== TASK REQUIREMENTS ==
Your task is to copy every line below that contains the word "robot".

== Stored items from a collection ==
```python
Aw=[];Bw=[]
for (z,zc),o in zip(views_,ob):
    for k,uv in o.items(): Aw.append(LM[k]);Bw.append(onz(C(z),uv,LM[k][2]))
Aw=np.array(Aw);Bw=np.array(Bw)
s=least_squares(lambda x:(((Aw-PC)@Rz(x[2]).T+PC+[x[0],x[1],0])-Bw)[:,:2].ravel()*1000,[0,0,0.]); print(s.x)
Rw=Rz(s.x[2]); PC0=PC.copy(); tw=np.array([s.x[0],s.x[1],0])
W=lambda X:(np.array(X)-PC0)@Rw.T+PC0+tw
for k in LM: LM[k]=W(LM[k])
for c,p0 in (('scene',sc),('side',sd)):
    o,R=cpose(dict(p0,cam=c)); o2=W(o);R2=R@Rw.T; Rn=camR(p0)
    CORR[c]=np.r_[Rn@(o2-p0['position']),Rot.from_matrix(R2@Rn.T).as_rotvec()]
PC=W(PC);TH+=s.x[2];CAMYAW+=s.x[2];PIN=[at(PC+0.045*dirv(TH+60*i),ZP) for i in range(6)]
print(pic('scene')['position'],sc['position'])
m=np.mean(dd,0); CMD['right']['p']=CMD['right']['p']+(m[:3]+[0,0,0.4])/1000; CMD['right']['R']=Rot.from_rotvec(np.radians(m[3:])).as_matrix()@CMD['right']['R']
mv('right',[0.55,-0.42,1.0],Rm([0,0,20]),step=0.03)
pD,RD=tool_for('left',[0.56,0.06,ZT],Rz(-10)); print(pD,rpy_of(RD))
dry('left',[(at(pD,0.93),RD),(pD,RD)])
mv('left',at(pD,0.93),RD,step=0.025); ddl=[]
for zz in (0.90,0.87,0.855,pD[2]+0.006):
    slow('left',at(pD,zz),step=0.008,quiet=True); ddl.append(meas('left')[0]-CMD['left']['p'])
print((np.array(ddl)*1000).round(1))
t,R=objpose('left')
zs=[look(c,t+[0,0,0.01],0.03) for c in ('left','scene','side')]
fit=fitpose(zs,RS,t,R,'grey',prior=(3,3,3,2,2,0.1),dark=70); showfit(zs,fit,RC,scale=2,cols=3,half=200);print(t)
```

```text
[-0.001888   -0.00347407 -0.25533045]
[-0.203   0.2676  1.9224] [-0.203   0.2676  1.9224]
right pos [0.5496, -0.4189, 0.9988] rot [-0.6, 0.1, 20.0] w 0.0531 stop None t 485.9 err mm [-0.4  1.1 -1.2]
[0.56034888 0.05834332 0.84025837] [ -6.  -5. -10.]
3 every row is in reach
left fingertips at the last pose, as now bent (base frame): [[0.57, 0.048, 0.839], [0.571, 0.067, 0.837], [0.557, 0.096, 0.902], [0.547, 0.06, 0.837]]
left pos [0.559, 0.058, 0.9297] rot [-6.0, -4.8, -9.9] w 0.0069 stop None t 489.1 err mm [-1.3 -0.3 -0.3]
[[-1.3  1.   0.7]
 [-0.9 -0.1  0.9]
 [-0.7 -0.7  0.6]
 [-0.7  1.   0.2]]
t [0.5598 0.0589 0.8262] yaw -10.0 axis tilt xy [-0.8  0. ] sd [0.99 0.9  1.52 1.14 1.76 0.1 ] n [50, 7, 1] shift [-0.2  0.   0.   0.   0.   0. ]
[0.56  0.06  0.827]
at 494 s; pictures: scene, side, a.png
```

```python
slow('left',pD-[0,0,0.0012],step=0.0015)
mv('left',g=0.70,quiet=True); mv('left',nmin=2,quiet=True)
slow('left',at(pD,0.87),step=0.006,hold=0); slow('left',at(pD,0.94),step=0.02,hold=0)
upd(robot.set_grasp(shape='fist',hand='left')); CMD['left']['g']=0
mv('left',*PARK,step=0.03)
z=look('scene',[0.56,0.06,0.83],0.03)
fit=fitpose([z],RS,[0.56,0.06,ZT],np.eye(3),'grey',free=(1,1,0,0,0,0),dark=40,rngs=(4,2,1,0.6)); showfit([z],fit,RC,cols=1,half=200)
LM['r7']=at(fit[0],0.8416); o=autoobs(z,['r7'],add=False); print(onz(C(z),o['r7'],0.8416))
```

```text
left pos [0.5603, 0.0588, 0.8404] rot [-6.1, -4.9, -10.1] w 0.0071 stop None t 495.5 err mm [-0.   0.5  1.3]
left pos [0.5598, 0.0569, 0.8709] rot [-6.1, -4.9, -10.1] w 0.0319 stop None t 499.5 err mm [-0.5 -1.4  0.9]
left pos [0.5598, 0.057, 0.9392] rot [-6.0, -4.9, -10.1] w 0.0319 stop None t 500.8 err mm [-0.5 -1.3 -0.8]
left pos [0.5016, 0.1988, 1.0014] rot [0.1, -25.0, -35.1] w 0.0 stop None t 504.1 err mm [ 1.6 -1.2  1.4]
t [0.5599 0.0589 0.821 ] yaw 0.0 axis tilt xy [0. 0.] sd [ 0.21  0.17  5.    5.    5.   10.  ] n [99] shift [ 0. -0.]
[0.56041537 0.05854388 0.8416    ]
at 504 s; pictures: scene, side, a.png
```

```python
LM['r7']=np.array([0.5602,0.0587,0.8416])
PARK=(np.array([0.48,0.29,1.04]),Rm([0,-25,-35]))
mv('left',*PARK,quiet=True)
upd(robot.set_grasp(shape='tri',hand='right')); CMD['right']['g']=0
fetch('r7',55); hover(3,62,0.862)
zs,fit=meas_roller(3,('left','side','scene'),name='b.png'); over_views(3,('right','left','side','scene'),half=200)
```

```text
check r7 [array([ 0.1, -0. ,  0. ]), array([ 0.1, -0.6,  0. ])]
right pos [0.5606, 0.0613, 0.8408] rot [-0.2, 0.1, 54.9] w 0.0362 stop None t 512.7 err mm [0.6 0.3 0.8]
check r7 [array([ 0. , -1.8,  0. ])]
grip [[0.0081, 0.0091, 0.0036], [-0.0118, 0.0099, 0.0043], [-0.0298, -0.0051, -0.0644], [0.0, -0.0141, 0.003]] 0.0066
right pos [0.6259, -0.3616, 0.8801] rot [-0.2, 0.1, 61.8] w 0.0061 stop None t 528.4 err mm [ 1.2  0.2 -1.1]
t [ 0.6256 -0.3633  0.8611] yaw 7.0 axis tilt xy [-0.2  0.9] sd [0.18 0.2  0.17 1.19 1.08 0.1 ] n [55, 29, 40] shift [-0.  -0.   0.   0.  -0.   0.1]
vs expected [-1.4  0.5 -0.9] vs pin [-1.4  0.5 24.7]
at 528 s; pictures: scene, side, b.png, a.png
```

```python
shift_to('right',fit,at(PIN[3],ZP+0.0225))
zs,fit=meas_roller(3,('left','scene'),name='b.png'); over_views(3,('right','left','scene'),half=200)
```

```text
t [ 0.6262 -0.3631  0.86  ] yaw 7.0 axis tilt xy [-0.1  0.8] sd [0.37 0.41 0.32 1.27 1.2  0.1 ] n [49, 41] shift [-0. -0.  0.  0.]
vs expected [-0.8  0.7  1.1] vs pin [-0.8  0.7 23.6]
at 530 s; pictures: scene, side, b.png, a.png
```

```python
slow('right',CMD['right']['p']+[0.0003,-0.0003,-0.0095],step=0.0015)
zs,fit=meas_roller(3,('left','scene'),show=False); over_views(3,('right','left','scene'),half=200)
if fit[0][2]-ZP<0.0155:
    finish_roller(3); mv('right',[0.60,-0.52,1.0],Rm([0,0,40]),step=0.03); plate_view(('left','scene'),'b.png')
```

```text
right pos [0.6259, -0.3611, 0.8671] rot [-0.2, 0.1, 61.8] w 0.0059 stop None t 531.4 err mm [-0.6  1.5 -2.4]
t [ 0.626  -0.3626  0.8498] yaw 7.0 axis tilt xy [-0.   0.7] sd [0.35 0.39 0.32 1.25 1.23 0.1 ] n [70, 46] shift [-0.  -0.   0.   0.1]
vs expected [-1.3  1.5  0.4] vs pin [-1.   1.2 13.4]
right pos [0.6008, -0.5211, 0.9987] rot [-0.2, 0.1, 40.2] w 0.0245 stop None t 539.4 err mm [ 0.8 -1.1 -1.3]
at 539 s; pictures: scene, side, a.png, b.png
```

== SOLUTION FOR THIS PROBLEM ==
upd(robot.set_grasp(shape='fist',hand='left')); CMD['left']['g']=0
upd(robot.set_grasp(shape='tri',hand='right')); CMD['right']['g']=0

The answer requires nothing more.